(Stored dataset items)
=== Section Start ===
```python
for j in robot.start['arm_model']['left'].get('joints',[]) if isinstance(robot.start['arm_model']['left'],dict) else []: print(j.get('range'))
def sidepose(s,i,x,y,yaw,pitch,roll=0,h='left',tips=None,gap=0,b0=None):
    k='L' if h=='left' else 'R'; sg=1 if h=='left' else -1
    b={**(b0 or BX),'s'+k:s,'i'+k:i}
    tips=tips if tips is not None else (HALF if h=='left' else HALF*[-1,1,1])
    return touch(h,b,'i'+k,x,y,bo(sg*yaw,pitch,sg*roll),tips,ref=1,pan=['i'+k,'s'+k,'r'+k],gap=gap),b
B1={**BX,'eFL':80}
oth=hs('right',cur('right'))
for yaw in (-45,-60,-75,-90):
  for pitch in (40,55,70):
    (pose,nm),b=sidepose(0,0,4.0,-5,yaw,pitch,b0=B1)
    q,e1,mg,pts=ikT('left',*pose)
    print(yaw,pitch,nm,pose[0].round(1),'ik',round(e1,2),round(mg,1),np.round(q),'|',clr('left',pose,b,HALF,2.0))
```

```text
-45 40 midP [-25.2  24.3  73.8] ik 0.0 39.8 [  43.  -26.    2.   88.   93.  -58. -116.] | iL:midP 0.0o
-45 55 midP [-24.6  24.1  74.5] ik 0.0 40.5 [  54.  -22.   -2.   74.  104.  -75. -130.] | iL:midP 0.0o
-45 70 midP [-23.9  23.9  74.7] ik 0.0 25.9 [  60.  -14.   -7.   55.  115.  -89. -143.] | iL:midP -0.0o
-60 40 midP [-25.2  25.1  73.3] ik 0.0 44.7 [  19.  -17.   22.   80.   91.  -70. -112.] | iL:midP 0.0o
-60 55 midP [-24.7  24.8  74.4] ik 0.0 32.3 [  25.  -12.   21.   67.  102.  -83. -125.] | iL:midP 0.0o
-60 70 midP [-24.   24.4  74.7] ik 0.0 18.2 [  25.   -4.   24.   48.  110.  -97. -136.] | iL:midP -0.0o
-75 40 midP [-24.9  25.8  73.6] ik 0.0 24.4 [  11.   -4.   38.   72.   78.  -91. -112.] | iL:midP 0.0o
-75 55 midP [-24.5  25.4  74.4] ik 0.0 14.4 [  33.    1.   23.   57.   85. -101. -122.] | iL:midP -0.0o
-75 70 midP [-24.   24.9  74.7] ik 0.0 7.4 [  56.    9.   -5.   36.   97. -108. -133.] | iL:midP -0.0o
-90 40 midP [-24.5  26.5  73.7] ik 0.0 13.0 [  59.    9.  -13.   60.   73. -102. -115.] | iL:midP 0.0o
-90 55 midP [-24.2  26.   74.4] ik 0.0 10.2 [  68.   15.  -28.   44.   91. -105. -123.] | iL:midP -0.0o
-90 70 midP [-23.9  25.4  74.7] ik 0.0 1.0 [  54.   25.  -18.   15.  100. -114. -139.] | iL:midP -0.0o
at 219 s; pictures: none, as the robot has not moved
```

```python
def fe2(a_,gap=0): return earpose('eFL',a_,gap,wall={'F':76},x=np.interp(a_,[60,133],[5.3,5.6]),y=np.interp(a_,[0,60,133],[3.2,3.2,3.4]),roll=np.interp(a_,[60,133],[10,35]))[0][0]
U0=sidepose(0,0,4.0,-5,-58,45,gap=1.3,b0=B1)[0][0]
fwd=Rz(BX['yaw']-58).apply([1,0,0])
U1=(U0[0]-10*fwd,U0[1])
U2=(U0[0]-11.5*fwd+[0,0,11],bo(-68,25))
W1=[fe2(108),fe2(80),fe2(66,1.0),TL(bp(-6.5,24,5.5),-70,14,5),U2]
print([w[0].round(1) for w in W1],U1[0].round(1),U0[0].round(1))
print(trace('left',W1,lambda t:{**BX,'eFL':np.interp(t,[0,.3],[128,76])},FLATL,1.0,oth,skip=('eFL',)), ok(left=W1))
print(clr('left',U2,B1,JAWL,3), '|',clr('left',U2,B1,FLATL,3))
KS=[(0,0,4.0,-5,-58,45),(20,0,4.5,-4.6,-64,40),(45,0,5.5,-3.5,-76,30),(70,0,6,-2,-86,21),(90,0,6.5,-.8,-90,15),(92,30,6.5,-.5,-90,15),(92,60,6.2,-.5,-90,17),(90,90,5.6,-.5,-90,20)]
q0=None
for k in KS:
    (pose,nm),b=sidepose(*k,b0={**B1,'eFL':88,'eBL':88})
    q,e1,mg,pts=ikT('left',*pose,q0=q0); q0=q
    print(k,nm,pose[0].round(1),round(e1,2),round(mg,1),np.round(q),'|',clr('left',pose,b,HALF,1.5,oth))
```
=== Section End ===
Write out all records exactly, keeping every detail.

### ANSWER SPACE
```python
for j in robot.start['arm_model']['left'].get('joints',[]) if isinstance(robot.start['arm_model']['left'],dict) else []: print(j.get('range'))
def sidepose(s,i,x,y,yaw,pitch,roll=0,h='left',tips=None,gap=0,b0=None):
    k='L' if h=='left' else 'R'; sg=1 if h=='left' else -1
    b={**(b0 or BX),'s'+k:s,'i'+k:i}
    tips=tips if tips is not None else (HALF if h=='left' else HALF*[-1,1,1])
    return touch(h,b,'i'+k,x,y,bo(sg*yaw,pitch,sg*roll),tips,ref=1,pan=['i'+k,'s'+k,'r'+k],gap=gap),b
B1={**BX,'eFL':80}
oth=hs('right',cur('right'))
for yaw in (-45,-60,-75,-90):
  for pitch in (40,55,70):
    (pose,nm),b=sidepose(0,0,4.0,-5,yaw,pitch,b0=B1)
    q,e1,mg,pts=ikT('left',*pose)
    print(yaw,pitch,nm,pose[0].round(1),'ik',round(e1,2),round(mg,1),np.round(q),'|',clr('left',pose,b,HALF,2.0))
```

```text
-45 40 midP [-25.2  24.3  73.8] ik 0.0 39.8 [  43.  -26.    2.   88.   93.  -58. -116.] | iL:midP 0.0o
-45 55 midP [-24.6  24.1  74.5] ik 0.0 40.5 [  54.  -22.   -2.   74.  104.  -75. -130.] | iL:midP 0.0o
-45 70 midP [-23.9  23.9  74.7] ik 0.0 25.9 [  60.  -14.   -7.   55.  115.  -89. -143.] | iL:midP -0.0o
-60 40 midP [-25.2  25.1  73.3] ik 0.0 44.7 [  19.  -17.   22.   80.   91.  -70. -112.] | iL:midP 0.0o
-60 55 midP [-24.7  24.8  74.4] ik 0.0 32.3 [  25.  -12.   21.   67.  102.  -83. -125.] | iL:midP 0.0o
-60 70 midP [-24.   24.4  74.7] ik 0.0 18.2 [  25.   -4.   24.   48.  110.  -97. -136.] | iL:midP -0.0o
-75 40 midP [-24.9  25.8  73.6] ik 0.0 24.4 [  11.   -4.   38.   72.   78.  -91. -112.] | iL:midP 0.0o
-75 55 midP [-24.5  25.4  74.4] ik 0.0 14.4 [  33.    1.   23.   57.   85. -101. -122.] | iL:midP -0.0o
-75 70 midP [-24.   24.9  74.7] ik 0.0 7.4 [  56.    9.   -5.   36.   97. -108. -133.] | iL:midP -0.0o
-90 40 midP [-24.5  26.5  73.7] ik 0.0 13.0 [  59.    9.  -13.   60.   73. -102. -115.] | iL:midP 0.0o
-90 55 midP [-24.2  26.   74.4] ik 0.0 10.2 [  68.   15.  -28.   44.   91. -105. -123.] | iL:midP -0.0o
-90 70 midP [-23.9  25.4  74.7] ik 0.0 1.0 [  54.   25.  -18.   15.  100. -114. -139.] | iL:midP -0.0o
at 219 s; pictures: none, as the robot has not moved
```

```python
def fe2(a_,gap=0): return earpose('eFL',a_,gap,wall={'F':76},x=np.interp(a_,[60,133],[5.3,5.6]),y=np.interp(a_,[0,60,133],[3.2,3.2,3.4]),roll=np.interp(a_,[60,133],[10,35]))[0][0]
U0=sidepose(0,0,4.0,-5,-58,45,gap=1.3,b0=B1)[0][0]
fwd=Rz(BX['yaw']-58).apply([1,0,0])
U1=(U0[0]-10*fwd,U0[1])
U2=(U0[0]-11.5*fwd+[0,0,11],bo(-68,25))
W1=[fe2(108),fe2(80),fe2(66,1.0),TL(bp(-6.5,24,5.5),-70,14,5),U2]
print([w[0].round(1) for w in W1],U1[0].round(1),U0[0].round(1))
print(trace('left',W1,lambda t:{**BX,'eFL':np.interp(t,[0,.3],[128,76])},FLATL,1.0,oth,skip=('eFL',)), ok(left=W1))
print(clr('left',U2,B1,JAWL,3), '|',clr('left',U2,B1,FLATL,3))
KS=[(0,0,4.0,-5,-58,45),(20,0,4.5,-4.6,-64,40),(45,0,5.5,-3.5,-76,30),(70,0,6,-2,-86,21),(90,0,6.5,-.8,-90,15),(92,30,6.5,-.5,-90,15),(92,60,6.2,-.5,-90,17),(90,90,5.6,-.5,-90,20)]
q0=None
for k in KS:
    (pose,nm),b=sidepose(*k,b0={**B1,'eFL':88,'eBL':88})
    q,e1,mg,pts=ikT('left',*pose,q0=q0); q0=q
    print(k,nm,pose[0].round(1),round(e1,2),round(mg,1),np.round(q),'|',clr('left',pose,b,HALF,1.5,oth))
```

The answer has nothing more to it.